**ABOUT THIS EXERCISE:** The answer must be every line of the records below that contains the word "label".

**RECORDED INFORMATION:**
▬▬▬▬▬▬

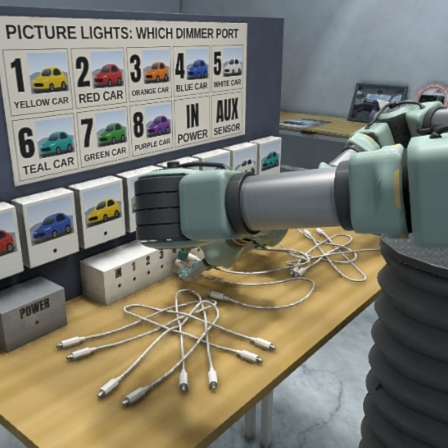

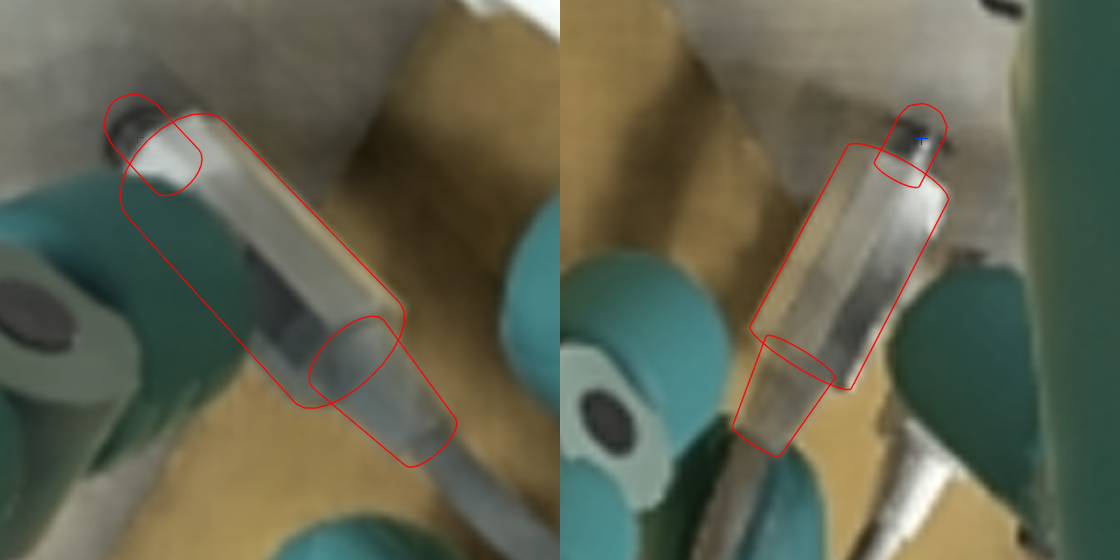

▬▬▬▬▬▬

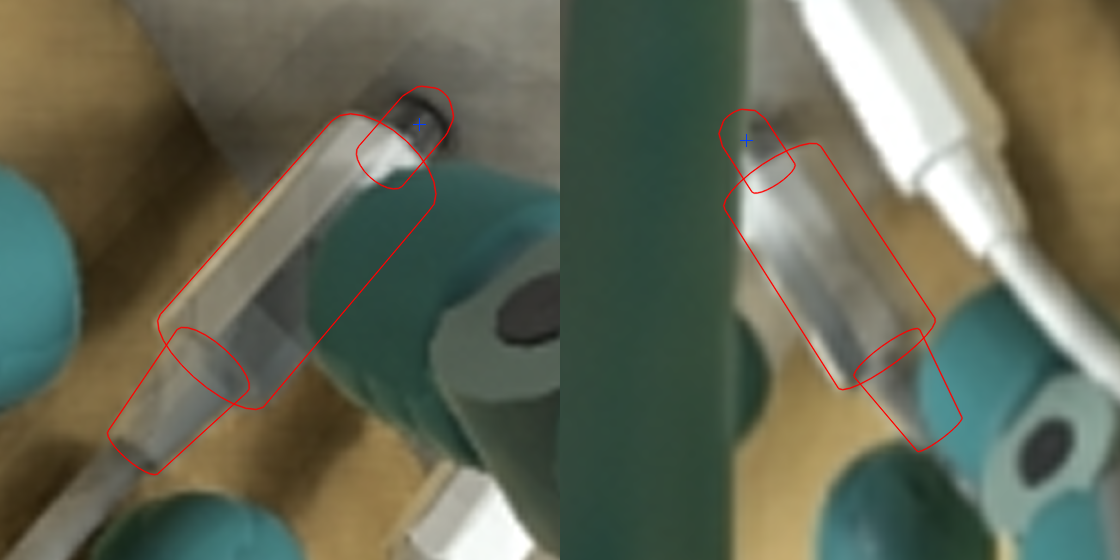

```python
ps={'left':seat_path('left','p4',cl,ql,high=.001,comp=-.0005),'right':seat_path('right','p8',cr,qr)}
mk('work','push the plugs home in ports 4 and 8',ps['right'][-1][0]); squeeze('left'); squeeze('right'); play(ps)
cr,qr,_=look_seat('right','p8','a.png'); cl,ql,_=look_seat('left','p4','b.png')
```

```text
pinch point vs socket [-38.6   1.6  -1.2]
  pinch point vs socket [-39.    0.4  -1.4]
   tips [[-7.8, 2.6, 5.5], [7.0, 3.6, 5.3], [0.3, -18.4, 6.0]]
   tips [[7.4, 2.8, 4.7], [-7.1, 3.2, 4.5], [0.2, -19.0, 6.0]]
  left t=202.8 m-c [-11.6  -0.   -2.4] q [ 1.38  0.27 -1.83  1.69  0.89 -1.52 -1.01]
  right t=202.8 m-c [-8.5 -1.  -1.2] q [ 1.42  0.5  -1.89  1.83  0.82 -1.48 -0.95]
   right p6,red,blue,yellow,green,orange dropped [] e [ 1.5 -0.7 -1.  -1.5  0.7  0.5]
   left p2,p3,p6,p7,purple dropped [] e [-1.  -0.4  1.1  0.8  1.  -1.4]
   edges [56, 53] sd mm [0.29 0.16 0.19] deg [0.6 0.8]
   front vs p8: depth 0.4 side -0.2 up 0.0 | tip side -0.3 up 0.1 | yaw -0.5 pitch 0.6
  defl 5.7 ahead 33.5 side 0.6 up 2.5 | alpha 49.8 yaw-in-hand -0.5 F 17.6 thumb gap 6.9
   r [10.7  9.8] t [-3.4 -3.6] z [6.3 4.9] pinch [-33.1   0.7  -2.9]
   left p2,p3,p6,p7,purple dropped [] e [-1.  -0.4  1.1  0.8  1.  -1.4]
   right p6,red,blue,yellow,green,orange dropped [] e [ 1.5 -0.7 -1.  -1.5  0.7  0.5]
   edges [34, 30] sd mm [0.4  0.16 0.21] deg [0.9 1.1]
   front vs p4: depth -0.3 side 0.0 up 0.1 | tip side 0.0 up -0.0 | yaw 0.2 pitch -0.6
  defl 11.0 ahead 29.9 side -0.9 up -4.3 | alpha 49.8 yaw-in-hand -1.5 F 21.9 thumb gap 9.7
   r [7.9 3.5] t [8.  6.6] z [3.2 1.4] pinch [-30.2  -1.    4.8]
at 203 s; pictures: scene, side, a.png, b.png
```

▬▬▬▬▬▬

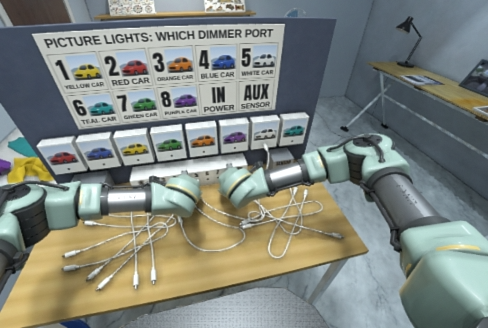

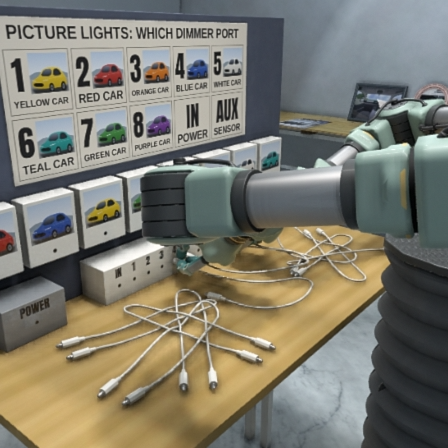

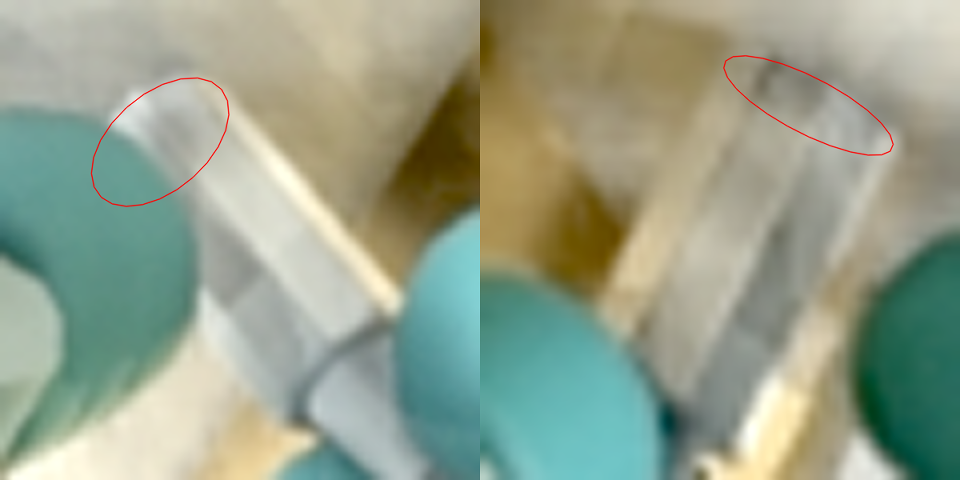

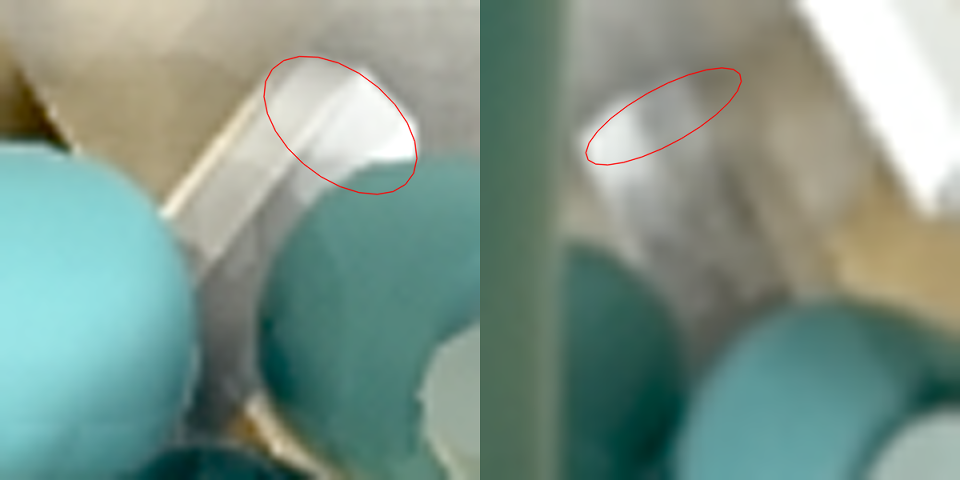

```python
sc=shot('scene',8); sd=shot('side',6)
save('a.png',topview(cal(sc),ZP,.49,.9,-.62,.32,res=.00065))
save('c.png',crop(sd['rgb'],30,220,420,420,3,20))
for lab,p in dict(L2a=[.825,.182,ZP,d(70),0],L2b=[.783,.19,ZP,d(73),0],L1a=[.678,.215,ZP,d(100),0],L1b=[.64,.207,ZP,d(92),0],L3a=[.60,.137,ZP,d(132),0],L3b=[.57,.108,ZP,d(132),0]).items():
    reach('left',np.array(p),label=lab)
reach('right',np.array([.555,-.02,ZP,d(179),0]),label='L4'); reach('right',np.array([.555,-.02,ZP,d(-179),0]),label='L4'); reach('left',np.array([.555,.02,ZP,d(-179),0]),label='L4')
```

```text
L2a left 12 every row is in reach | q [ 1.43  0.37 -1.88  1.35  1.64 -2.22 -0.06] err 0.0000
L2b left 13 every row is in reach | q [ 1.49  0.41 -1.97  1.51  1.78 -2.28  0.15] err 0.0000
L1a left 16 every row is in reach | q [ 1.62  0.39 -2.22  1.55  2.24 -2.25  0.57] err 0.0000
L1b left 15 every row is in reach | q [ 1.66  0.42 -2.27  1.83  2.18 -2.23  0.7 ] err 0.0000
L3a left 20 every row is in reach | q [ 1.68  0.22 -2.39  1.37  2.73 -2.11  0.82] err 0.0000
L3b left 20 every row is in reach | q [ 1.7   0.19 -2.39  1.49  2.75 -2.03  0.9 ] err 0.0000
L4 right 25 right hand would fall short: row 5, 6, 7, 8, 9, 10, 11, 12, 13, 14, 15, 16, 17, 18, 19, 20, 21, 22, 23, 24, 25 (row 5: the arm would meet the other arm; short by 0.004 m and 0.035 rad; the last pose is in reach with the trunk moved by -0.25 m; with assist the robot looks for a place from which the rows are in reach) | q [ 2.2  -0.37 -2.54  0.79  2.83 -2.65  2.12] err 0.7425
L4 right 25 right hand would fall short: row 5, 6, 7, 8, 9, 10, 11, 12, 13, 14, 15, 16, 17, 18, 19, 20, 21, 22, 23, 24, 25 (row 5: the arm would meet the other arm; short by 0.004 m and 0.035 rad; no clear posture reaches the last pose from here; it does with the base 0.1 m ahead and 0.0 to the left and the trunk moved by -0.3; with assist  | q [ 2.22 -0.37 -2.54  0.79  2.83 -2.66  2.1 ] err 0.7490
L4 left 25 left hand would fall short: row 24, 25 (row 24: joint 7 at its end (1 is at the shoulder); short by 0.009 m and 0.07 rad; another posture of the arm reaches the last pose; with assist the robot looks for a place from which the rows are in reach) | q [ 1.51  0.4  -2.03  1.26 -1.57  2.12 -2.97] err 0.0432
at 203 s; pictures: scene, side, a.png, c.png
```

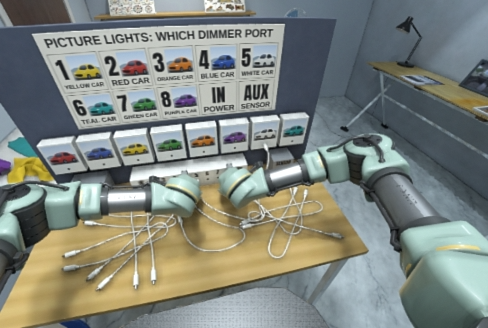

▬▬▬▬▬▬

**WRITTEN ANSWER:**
    reach('left',np.array(p),label=lab)
reach('right',np.array([.555,-.02,ZP,d(179),0]),label='L4'); reach('right',np.array([.555,-.02,ZP,d(-179),0]),label='L4'); reach('left',np.array([.555,.02,ZP,d(-179),0]),label='L4')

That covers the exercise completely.